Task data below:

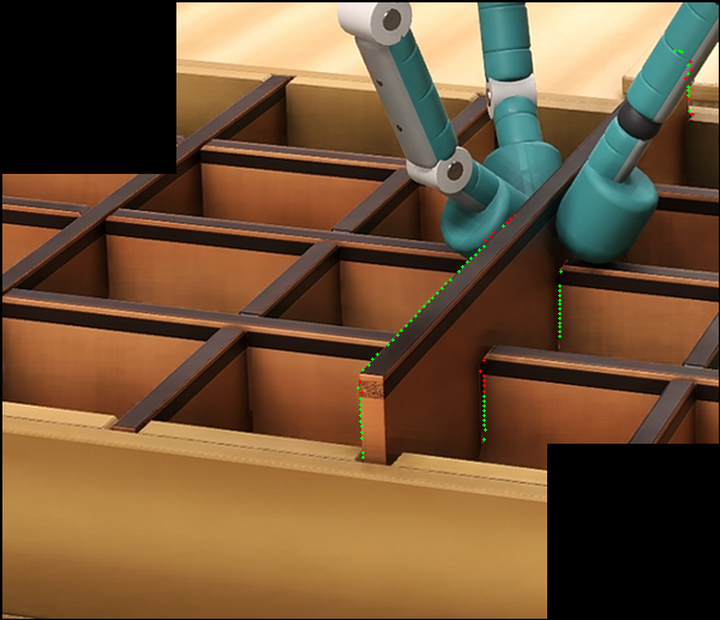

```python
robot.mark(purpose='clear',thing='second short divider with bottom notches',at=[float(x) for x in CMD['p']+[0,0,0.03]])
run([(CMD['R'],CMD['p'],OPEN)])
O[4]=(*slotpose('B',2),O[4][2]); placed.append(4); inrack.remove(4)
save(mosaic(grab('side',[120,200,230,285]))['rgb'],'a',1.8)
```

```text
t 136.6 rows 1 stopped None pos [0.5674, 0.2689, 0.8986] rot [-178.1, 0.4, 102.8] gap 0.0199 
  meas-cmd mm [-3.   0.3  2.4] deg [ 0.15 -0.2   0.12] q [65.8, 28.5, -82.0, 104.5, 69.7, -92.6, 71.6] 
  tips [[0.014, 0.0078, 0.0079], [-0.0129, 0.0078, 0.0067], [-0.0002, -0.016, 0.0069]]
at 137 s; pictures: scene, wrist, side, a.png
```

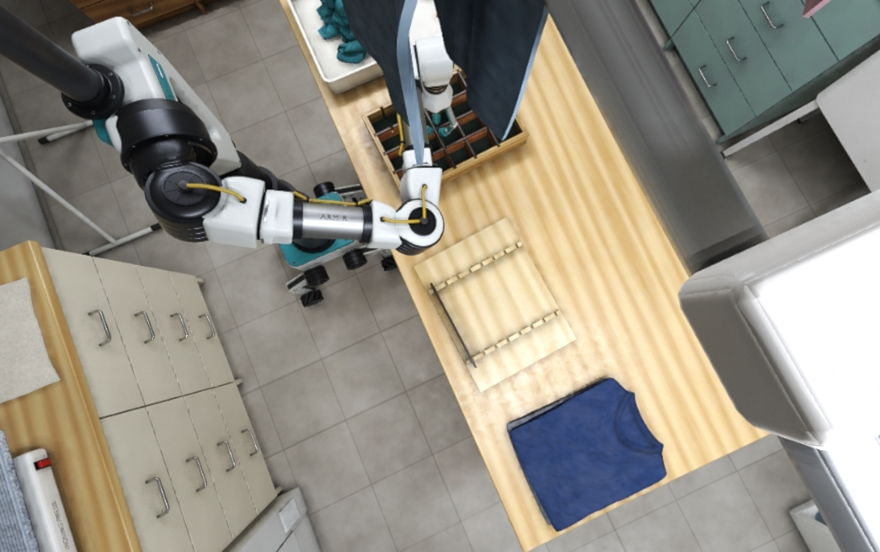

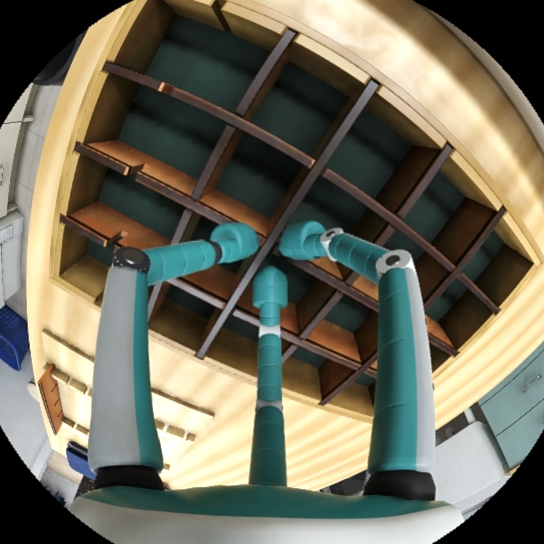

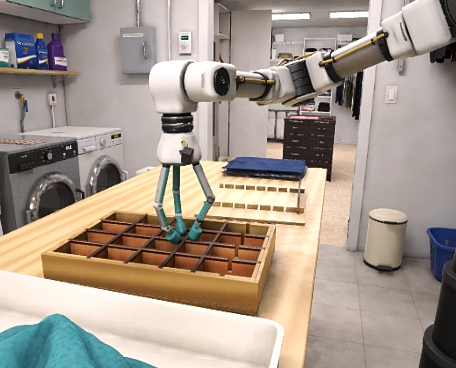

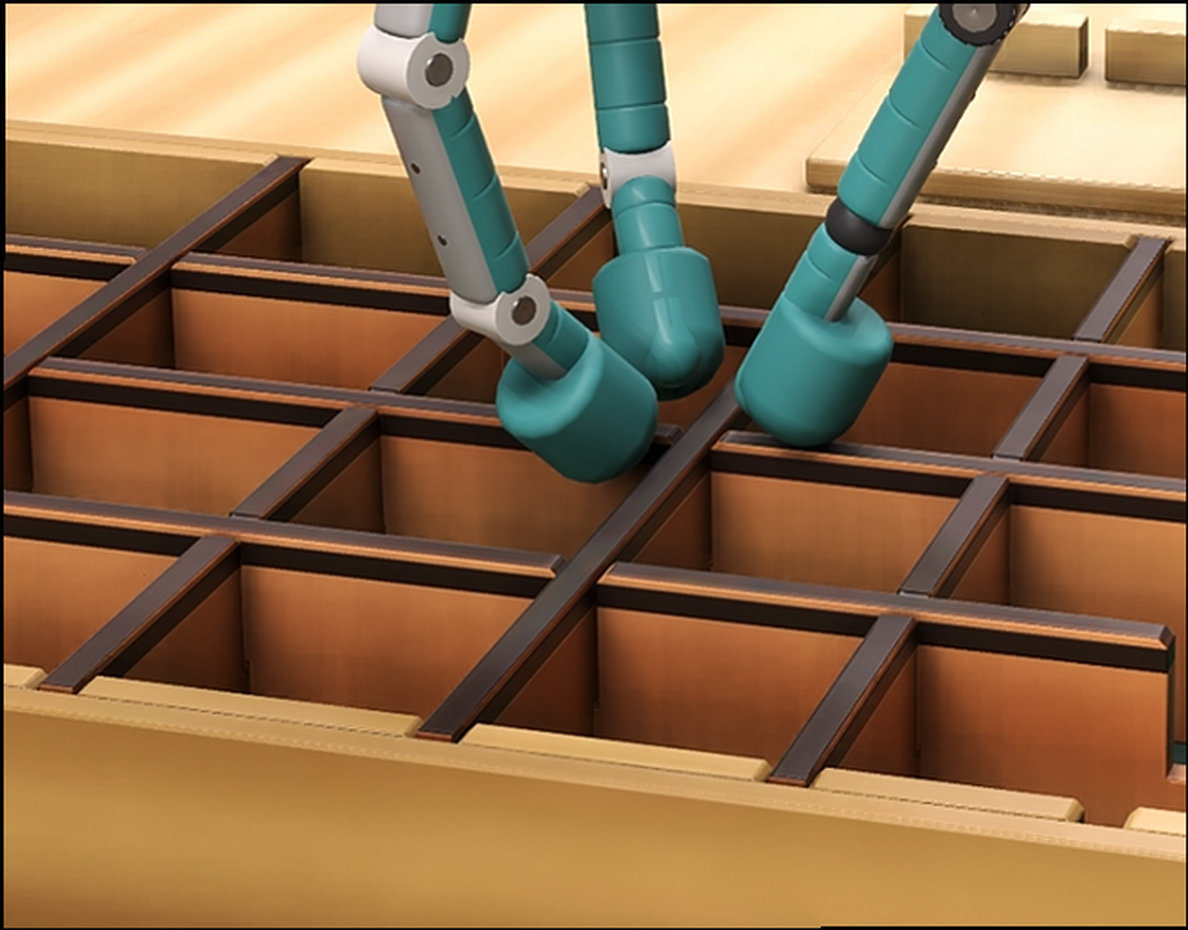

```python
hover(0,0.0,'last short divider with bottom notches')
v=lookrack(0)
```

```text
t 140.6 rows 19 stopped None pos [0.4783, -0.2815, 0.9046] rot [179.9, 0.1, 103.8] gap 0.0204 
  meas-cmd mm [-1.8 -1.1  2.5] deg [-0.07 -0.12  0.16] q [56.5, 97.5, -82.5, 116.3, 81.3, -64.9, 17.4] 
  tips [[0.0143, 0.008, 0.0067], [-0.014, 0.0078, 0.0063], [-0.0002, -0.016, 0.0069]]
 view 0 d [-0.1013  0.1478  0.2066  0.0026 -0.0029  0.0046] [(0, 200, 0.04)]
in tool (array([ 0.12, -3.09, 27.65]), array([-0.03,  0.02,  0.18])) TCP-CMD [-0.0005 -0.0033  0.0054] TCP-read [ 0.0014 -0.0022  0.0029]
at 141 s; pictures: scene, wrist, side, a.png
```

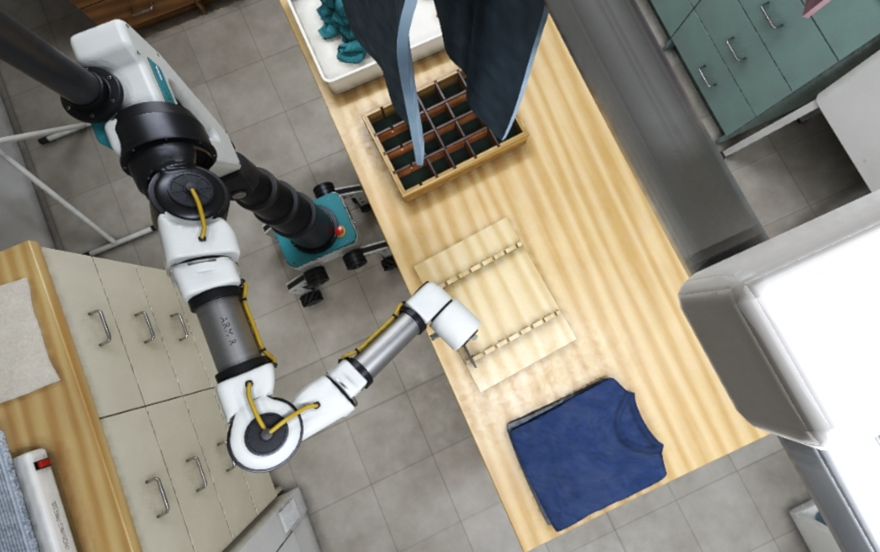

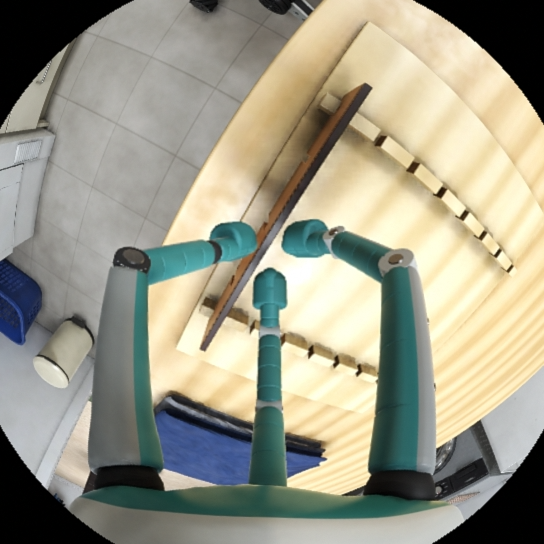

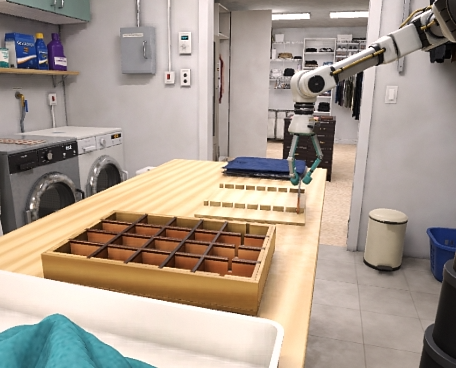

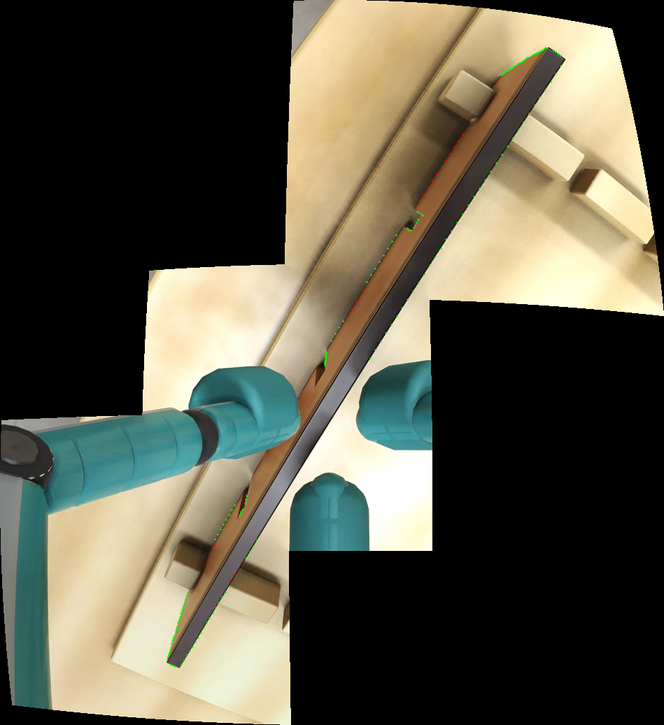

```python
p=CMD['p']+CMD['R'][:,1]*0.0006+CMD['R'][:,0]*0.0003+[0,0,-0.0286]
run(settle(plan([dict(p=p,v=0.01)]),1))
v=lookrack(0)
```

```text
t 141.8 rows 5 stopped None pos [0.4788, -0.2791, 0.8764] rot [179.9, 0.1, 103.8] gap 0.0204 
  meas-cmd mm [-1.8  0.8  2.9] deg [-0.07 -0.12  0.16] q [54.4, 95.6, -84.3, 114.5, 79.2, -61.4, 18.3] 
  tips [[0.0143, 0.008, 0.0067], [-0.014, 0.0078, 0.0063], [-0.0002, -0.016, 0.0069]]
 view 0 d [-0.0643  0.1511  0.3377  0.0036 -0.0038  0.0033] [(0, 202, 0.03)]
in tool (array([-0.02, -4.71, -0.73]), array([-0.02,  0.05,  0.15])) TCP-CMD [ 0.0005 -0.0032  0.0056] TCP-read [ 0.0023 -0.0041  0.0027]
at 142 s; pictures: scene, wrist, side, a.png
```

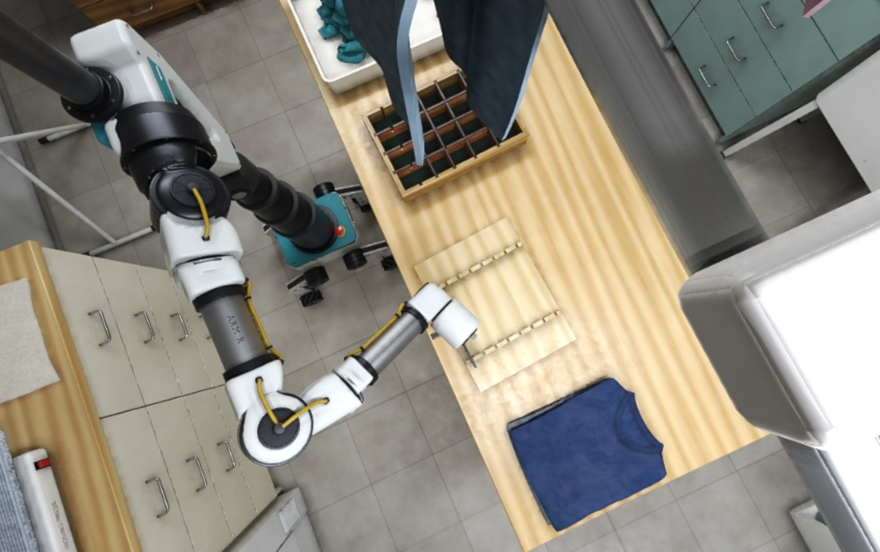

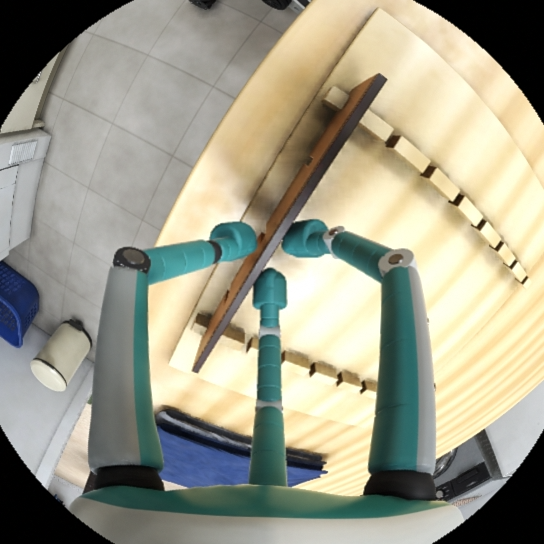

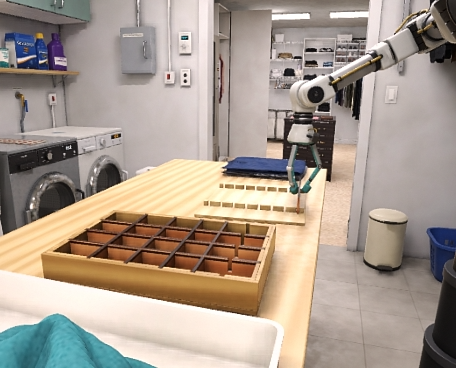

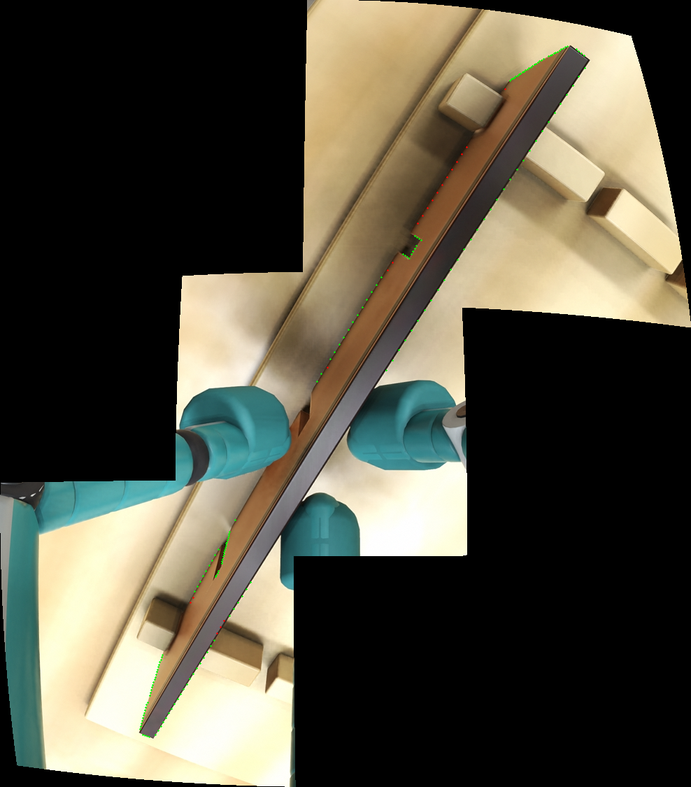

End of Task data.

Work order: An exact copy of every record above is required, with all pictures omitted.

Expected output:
```python
robot.mark(purpose='clear',thing='second short divider with bottom notches',at=[float(x) for x in CMD['p']+[0,0,0.03]])
run([(CMD['R'],CMD['p'],OPEN)])
O[4]=(*slotpose('B',2),O[4][2]); placed.append(4); inrack.remove(4)
save(mosaic(grab('side',[120,200,230,285]))['rgb'],'a',1.8)
```

```text
t 136.6 rows 1 stopped None pos [0.5674, 0.2689, 0.8986] rot [-178.1, 0.4, 102.8] gap 0.0199 
  meas-cmd mm [-3.   0.3  2.4] deg [ 0.15 -0.2   0.12] q [65.8, 28.5, -82.0, 104.5, 69.7, -92.6, 71.6] 
  tips [[0.014, 0.0078, 0.0079], [-0.0129, 0.0078, 0.0067], [-0.0002, -0.016, 0.0069]]
at 137 s; pictures: scene, wrist, side, a.png
```





```python
hover(0,0.0,'last short divider with bottom notches')
v=lookrack(0)
```

```text
t 140.6 rows 19 stopped None pos [0.4783, -0.2815, 0.9046] rot [179.9, 0.1, 103.8] gap 0.0204 
  meas-cmd mm [-1.8 -1.1  2.5] deg [-0.07 -0.12  0.16] q [56.5, 97.5, -82.5, 116.3, 81.3, -64.9, 17.4] 
  tips [[0.0143, 0.008, 0.0067], [-0.014, 0.0078, 0.0063], [-0.0002, -0.016, 0.0069]]
 view 0 d [-0.1013  0.1478  0.2066  0.0026 -0.0029  0.0046] [(0, 200, 0.04)]
in tool (array([ 0.12, -3.09, 27.65]), array([-0.03,  0.02,  0.18])) TCP-CMD [-0.0005 -0.0033  0.0054] TCP-read [ 0.0014 -0.0022  0.0029]
at 141 s; pictures: scene, wrist, side, a.png
```





```python
p=CMD['p']+CMD['R'][:,1]*0.0006+CMD['R'][:,0]*0.0003+[0,0,-0.0286]
run(settle(plan([dict(p=p,v=0.01)]),1))
v=lookrack(0)
```

```text
t 141.8 rows 5 stopped None pos [0.4788, -0.2791, 0.8764] rot [179.9, 0.1, 103.8] gap 0.0204 
  meas-cmd mm [-1.8  0.8  2.9] deg [-0.07 -0.12  0.16] q [54.4, 95.6, -84.3, 114.5, 79.2, -61.4, 18.3] 
  tips [[0.0143, 0.008, 0.0067], [-0.014, 0.0078, 0.0063], [-0.0002, -0.016, 0.0069]]
 view 0 d [-0.0643  0.1511  0.3377  0.0036 -0.0038  0.0033] [(0, 202, 0.03)]
in tool (array([-0.02, -4.71, -0.73]), array([-0.02,  0.05,  0.15])) TCP-CMD [ 0.0005 -0.0032  0.0056] TCP-read [ 0.0023 -0.0041  0.0027]
at 142 s; pictures: scene, wrist, side, a.png
```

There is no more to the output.